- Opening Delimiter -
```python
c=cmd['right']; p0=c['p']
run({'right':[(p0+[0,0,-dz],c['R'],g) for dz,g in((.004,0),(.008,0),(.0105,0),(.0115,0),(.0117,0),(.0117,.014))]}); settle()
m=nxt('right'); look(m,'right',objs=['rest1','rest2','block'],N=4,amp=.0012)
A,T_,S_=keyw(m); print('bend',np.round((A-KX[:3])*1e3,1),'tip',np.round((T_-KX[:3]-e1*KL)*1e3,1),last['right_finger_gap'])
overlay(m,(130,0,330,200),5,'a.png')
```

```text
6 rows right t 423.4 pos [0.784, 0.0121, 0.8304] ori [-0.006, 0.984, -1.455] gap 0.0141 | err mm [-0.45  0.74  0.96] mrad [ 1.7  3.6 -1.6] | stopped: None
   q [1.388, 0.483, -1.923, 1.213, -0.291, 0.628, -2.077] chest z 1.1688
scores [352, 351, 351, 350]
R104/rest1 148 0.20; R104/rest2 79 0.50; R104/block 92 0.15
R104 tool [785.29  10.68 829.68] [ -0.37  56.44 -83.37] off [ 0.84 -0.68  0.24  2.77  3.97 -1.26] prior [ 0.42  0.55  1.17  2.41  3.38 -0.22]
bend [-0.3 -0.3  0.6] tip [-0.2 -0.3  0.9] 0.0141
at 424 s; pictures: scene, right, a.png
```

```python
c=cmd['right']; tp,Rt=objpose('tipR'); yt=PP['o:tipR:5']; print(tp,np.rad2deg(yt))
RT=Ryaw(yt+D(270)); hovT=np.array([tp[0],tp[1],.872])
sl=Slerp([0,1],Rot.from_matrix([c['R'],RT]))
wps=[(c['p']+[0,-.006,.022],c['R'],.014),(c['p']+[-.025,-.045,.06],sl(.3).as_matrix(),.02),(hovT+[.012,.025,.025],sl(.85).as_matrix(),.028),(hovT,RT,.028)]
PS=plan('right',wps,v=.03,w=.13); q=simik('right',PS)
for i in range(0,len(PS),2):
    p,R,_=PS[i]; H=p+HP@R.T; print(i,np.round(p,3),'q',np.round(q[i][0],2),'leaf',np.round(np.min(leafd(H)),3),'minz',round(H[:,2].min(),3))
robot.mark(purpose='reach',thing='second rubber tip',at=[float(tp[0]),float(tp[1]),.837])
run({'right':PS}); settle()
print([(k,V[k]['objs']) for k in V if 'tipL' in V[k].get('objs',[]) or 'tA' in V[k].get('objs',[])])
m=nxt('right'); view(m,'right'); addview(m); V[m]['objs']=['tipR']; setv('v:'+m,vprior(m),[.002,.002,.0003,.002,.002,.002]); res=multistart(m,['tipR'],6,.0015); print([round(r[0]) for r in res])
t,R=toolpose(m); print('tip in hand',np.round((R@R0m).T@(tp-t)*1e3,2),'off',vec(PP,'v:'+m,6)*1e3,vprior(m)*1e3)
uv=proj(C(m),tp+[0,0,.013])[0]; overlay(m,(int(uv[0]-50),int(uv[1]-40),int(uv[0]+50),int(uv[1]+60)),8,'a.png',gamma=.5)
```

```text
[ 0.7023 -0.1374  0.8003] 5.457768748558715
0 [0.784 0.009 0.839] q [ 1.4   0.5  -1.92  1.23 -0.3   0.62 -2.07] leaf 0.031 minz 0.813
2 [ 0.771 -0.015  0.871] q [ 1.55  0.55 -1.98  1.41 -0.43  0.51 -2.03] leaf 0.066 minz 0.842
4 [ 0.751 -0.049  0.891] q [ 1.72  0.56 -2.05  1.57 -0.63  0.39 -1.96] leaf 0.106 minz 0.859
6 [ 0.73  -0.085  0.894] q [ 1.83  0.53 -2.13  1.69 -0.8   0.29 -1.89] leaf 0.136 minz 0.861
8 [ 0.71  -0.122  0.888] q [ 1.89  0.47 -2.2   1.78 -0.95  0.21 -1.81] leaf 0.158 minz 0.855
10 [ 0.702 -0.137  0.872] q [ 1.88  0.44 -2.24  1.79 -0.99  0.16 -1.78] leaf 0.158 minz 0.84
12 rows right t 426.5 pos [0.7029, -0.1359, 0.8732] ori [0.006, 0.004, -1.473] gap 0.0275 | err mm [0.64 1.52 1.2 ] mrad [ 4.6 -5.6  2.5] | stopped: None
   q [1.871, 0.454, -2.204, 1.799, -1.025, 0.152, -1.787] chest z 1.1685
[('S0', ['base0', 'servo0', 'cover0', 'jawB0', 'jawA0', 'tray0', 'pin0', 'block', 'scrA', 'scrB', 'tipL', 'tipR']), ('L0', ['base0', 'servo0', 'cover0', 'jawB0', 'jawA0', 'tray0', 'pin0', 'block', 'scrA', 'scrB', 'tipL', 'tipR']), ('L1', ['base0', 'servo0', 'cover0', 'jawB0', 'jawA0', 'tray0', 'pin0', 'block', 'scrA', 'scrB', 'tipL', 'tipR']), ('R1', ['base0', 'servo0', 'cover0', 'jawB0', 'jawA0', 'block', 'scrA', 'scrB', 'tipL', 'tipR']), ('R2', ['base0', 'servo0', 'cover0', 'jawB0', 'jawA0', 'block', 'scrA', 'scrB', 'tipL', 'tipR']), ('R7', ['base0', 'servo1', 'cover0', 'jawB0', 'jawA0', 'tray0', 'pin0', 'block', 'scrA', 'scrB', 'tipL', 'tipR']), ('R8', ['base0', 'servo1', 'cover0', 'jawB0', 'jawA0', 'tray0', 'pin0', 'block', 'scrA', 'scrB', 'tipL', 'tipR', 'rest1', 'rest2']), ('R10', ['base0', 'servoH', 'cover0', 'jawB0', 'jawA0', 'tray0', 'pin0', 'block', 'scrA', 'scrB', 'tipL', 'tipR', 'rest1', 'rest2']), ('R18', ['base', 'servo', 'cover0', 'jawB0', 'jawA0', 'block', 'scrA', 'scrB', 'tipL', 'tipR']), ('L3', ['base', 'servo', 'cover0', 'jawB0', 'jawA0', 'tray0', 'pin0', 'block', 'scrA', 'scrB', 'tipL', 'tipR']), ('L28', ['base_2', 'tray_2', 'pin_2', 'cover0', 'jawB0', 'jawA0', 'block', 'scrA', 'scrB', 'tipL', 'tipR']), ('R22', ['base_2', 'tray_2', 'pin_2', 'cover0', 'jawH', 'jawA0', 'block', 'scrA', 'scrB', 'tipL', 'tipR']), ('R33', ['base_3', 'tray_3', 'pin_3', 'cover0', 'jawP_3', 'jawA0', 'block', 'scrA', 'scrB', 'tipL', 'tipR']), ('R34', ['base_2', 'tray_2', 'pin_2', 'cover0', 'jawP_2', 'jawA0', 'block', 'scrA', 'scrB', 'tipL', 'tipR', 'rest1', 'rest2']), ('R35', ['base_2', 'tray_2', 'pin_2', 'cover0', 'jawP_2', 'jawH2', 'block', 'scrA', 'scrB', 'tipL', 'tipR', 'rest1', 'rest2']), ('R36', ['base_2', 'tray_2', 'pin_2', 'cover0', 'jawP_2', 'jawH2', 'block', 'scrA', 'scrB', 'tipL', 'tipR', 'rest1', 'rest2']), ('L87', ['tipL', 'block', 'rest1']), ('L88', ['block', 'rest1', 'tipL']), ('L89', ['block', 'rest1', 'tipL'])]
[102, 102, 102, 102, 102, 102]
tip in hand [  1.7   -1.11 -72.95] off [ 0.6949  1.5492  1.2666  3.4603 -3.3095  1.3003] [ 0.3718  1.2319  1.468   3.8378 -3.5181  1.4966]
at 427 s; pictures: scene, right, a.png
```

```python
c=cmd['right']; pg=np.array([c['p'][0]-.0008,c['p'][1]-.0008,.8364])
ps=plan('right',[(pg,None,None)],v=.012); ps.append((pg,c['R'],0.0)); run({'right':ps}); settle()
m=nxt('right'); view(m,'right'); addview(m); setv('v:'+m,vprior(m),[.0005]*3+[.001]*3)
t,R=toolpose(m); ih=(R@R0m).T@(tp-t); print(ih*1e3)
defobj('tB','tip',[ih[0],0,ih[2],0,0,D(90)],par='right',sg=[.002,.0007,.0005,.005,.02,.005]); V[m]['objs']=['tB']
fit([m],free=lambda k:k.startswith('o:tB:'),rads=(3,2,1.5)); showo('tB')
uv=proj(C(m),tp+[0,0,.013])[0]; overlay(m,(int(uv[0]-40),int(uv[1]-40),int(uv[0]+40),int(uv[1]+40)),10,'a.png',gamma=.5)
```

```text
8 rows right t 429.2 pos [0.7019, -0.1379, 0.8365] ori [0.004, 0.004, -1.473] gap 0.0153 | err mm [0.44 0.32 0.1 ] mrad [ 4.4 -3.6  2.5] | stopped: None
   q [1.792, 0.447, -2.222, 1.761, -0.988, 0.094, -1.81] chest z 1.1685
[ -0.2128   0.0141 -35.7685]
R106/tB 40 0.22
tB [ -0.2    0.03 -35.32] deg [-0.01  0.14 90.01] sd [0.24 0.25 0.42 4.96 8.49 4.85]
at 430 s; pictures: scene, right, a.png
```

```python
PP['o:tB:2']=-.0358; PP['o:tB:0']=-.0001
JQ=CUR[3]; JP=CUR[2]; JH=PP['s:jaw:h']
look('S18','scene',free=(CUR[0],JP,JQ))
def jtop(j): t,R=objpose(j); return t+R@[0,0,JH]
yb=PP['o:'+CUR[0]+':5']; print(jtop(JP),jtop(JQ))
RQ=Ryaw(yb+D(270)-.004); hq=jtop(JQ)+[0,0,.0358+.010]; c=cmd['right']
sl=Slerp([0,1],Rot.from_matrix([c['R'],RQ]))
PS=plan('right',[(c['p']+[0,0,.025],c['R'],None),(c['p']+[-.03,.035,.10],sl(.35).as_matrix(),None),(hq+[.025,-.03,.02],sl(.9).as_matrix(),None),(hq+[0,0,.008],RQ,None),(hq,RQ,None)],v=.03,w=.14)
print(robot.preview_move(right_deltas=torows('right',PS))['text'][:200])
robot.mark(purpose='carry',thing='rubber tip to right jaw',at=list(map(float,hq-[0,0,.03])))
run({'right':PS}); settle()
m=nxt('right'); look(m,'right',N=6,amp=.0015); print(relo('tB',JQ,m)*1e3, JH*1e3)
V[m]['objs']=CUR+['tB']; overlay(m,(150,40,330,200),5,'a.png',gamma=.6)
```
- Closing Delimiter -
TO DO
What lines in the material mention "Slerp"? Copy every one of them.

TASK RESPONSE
sl=Slerp([0,1],Rot.from_matrix([c['R'],RT]))
sl=Slerp([0,1],Rot.from_matrix([c['R'],RQ]))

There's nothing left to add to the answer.